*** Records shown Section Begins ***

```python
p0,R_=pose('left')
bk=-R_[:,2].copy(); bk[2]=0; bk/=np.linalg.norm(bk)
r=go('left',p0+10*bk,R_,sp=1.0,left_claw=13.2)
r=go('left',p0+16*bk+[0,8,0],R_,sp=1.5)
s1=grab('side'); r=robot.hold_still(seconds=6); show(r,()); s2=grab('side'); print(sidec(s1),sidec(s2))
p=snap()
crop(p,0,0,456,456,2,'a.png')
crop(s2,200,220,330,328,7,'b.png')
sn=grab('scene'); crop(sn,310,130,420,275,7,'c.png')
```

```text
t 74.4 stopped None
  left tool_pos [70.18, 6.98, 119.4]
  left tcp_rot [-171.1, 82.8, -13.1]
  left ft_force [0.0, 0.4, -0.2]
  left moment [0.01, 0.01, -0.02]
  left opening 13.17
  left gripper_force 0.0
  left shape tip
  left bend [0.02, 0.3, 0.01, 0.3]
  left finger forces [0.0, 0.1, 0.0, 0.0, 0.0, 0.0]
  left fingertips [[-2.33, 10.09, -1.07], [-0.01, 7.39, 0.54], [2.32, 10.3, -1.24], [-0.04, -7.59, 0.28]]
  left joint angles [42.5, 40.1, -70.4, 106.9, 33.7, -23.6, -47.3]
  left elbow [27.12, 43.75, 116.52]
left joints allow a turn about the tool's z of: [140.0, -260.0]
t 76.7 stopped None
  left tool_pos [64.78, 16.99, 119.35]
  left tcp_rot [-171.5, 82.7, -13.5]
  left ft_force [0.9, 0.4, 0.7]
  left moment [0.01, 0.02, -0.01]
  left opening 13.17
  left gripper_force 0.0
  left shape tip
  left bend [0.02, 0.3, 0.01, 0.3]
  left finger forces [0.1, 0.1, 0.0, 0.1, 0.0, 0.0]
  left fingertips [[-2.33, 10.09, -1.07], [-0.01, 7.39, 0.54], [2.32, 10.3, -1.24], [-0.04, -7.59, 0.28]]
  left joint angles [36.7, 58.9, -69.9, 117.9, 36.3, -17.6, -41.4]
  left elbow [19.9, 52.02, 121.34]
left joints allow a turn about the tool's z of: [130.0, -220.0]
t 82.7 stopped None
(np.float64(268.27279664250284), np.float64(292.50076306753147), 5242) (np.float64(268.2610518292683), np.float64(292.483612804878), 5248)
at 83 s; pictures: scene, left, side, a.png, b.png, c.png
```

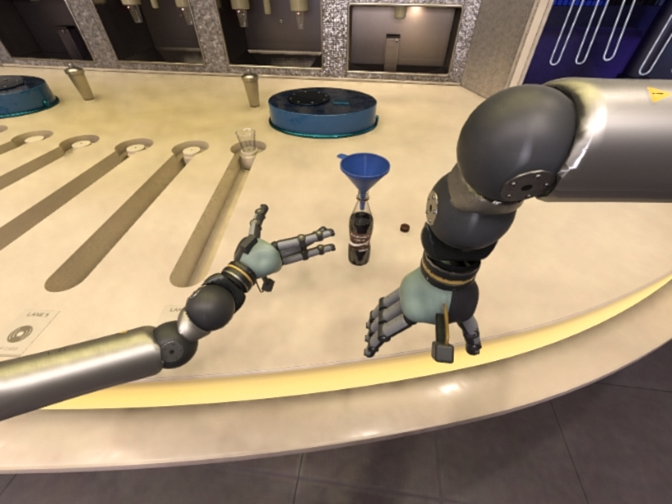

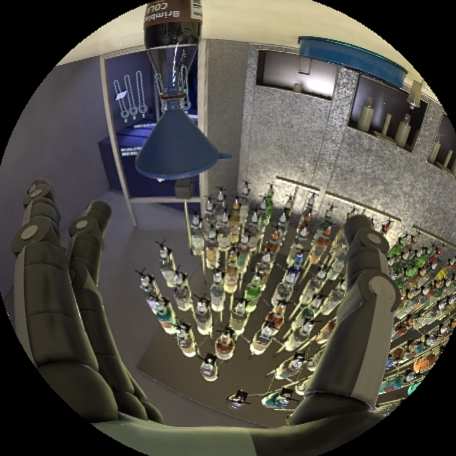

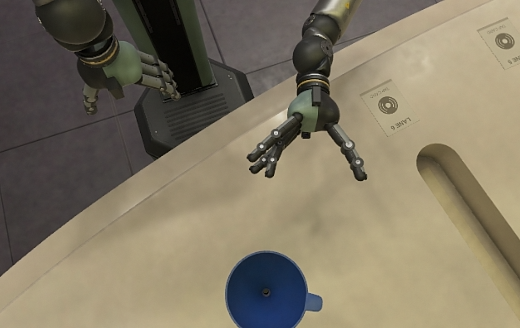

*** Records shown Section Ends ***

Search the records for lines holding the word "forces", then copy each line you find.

  left finger forces [0.0, 0.1, 0.0, 0.0, 0.0, 0.0]
  left finger forces [0.1, 0.1, 0.0, 0.1, 0.0, 0.0]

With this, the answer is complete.